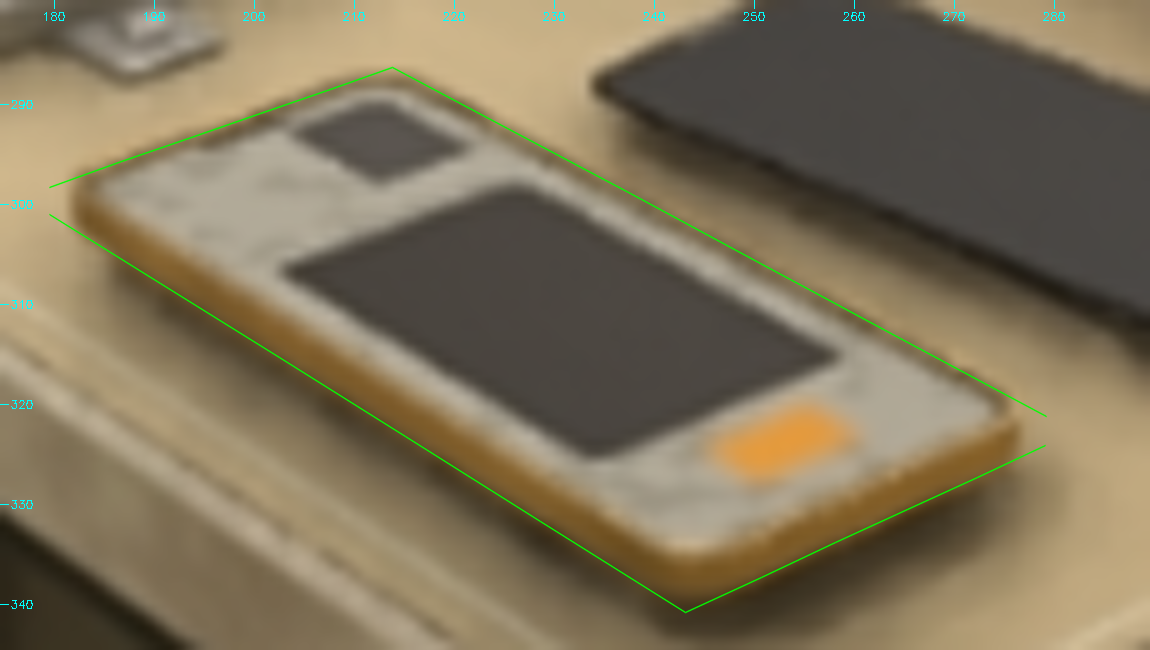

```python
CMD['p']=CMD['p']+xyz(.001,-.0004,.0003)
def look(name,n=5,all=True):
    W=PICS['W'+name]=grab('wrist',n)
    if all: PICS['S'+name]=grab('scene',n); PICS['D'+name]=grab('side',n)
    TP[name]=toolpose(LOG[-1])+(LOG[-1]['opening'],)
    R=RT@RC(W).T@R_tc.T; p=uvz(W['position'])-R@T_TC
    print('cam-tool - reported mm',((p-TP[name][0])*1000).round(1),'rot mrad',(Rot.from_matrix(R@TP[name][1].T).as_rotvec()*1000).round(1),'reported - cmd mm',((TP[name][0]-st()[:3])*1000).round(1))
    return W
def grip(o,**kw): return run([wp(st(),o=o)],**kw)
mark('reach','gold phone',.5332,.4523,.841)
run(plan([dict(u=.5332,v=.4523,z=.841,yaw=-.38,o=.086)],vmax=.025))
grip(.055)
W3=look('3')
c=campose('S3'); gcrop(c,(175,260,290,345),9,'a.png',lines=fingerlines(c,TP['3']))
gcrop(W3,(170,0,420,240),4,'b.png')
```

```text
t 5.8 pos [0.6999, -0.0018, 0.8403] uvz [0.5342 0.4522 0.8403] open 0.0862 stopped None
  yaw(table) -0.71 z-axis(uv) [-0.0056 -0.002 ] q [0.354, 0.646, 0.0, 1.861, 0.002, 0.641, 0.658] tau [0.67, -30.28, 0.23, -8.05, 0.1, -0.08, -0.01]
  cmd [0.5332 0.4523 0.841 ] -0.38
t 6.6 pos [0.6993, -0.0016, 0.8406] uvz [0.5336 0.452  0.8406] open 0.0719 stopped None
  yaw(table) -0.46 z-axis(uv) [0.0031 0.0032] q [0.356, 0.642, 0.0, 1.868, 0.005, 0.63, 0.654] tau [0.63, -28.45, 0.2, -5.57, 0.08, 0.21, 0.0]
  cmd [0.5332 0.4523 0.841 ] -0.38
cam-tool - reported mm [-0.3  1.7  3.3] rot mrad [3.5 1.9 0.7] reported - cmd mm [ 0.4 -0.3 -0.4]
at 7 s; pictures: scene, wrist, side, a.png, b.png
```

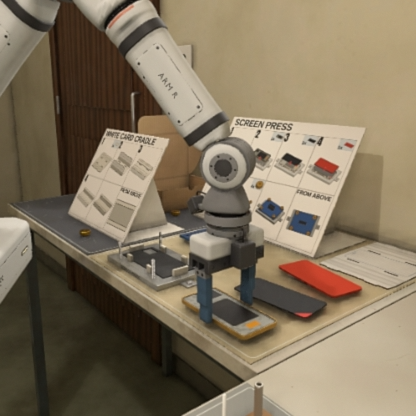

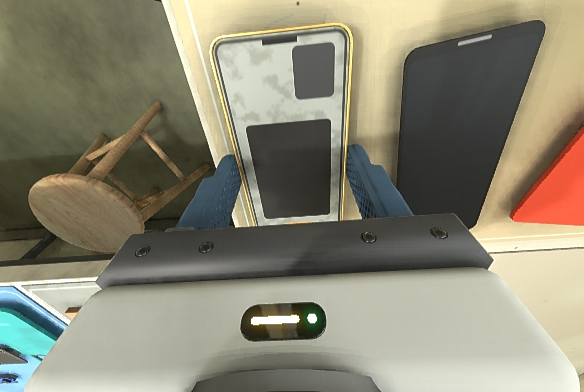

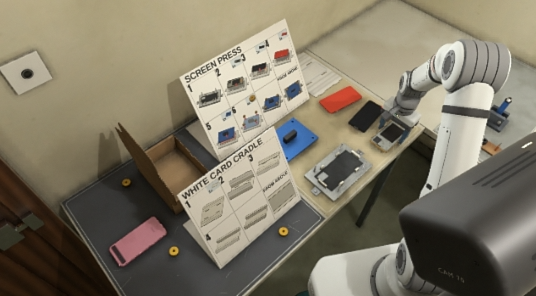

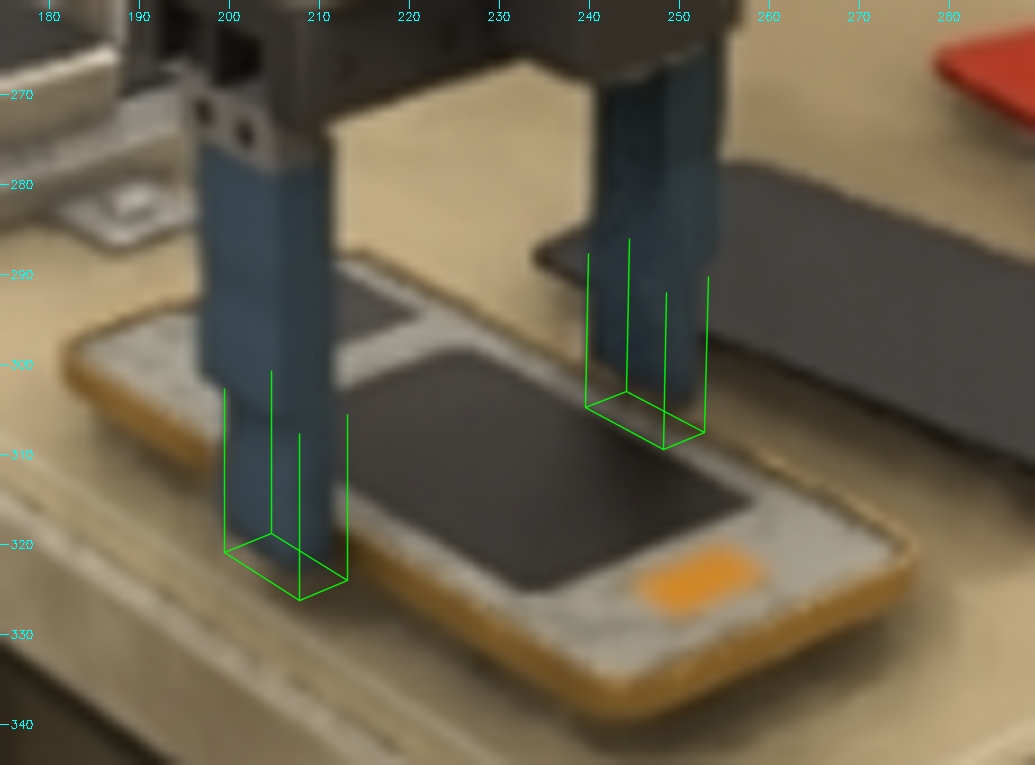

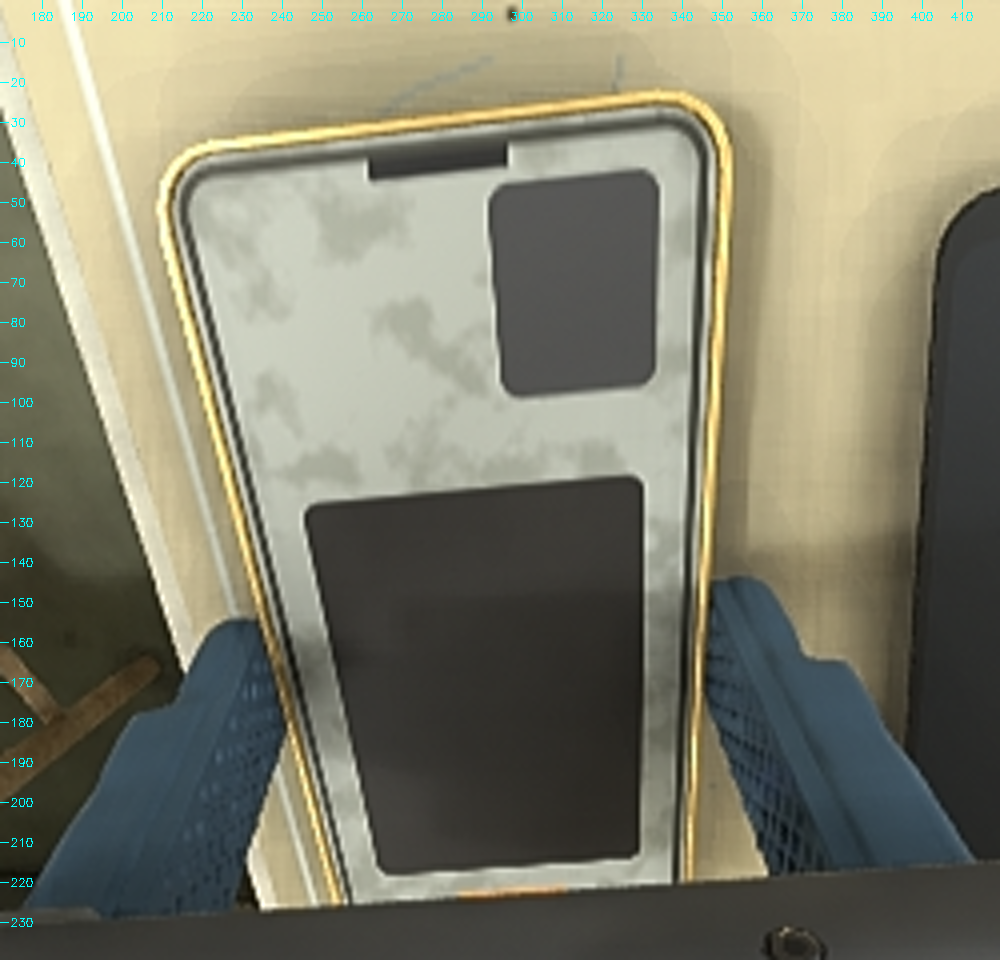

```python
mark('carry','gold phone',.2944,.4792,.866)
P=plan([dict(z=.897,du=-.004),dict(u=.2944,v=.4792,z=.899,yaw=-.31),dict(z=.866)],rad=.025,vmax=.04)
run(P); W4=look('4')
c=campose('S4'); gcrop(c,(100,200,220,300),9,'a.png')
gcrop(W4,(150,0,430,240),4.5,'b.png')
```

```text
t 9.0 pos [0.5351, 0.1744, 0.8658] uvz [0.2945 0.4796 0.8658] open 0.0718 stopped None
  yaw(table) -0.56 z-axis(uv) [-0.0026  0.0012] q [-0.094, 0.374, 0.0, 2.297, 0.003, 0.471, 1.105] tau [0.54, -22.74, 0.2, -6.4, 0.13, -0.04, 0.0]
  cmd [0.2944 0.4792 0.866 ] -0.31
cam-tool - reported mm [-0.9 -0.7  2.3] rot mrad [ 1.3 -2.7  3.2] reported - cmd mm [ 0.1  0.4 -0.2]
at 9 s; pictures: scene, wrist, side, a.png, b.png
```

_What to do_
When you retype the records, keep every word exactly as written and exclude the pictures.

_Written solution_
```python
CMD['p']=CMD['p']+xyz(.001,-.0004,.0003)
def look(name,n=5,all=True):
    W=PICS['W'+name]=grab('wrist',n)
    if all: PICS['S'+name]=grab('scene',n); PICS['D'+name]=grab('side',n)
    TP[name]=toolpose(LOG[-1])+(LOG[-1]['opening'],)
    R=RT@RC(W).T@R_tc.T; p=uvz(W['position'])-R@T_TC
    print('cam-tool - reported mm',((p-TP[name][0])*1000).round(1),'rot mrad',(Rot.from_matrix(R@TP[name][1].T).as_rotvec()*1000).round(1),'reported - cmd mm',((TP[name][0]-st()[:3])*1000).round(1))
    return W
def grip(o,**kw): return run([wp(st(),o=o)],**kw)
mark('reach','gold phone',.5332,.4523,.841)
run(plan([dict(u=.5332,v=.4523,z=.841,yaw=-.38,o=.086)],vmax=.025))
grip(.055)
W3=look('3')
c=campose('S3'); gcrop(c,(175,260,290,345),9,'a.png',lines=fingerlines(c,TP['3']))
gcrop(W3,(170,0,420,240),4,'b.png')
```

```text
t 5.8 pos [0.6999, -0.0018, 0.8403] uvz [0.5342 0.4522 0.8403] open 0.0862 stopped None
  yaw(table) -0.71 z-axis(uv) [-0.0056 -0.002 ] q [0.354, 0.646, 0.0, 1.861, 0.002, 0.641, 0.658] tau [0.67, -30.28, 0.23, -8.05, 0.1, -0.08, -0.01]
  cmd [0.5332 0.4523 0.841 ] -0.38
t 6.6 pos [0.6993, -0.0016, 0.8406] uvz [0.5336 0.452  0.8406] open 0.0719 stopped None
  yaw(table) -0.46 z-axis(uv) [0.0031 0.0032] q [0.356, 0.642, 0.0, 1.868, 0.005, 0.63, 0.654] tau [0.63, -28.45, 0.2, -5.57, 0.08, 0.21, 0.0]
  cmd [0.5332 0.4523 0.841 ] -0.38
cam-tool - reported mm [-0.3  1.7  3.3] rot mrad [3.5 1.9 0.7] reported - cmd mm [ 0.4 -0.3 -0.4]
at 7 s; pictures: scene, wrist, side, a.png, b.png
```






```python
mark('carry','gold phone',.2944,.4792,.866)
P=plan([dict(z=.897,du=-.004),dict(u=.2944,v=.4792,z=.899,yaw=-.31),dict(z=.866)],rad=.025,vmax=.04)
run(P); W4=look('4')
c=campose('S4'); gcrop(c,(100,200,220,300),9,'a.png')
gcrop(W4,(150,0,430,240),4.5,'b.png')
```

```text
t 9.0 pos [0.5351, 0.1744, 0.8658] uvz [0.2945 0.4796 0.8658] open 0.0718 stopped None
  yaw(table) -0.56 z-axis(uv) [-0.0026  0.0012] q [-0.094, 0.374, 0.0, 2.297, 0.003, 0.471, 1.105] tau [0.54, -22.74, 0.2, -6.4, 0.13, -0.04, 0.0]
  cmd [0.2944 0.4792 0.866 ] -0.31
cam-tool - reported mm [-0.9 -0.7  2.3] rot mrad [ 1.3 -2.7  3.2] reported - cmd mm [ 0.1  0.4 -0.2]
at 9 s; pictures: scene, wrist, side, a.png, b.png
```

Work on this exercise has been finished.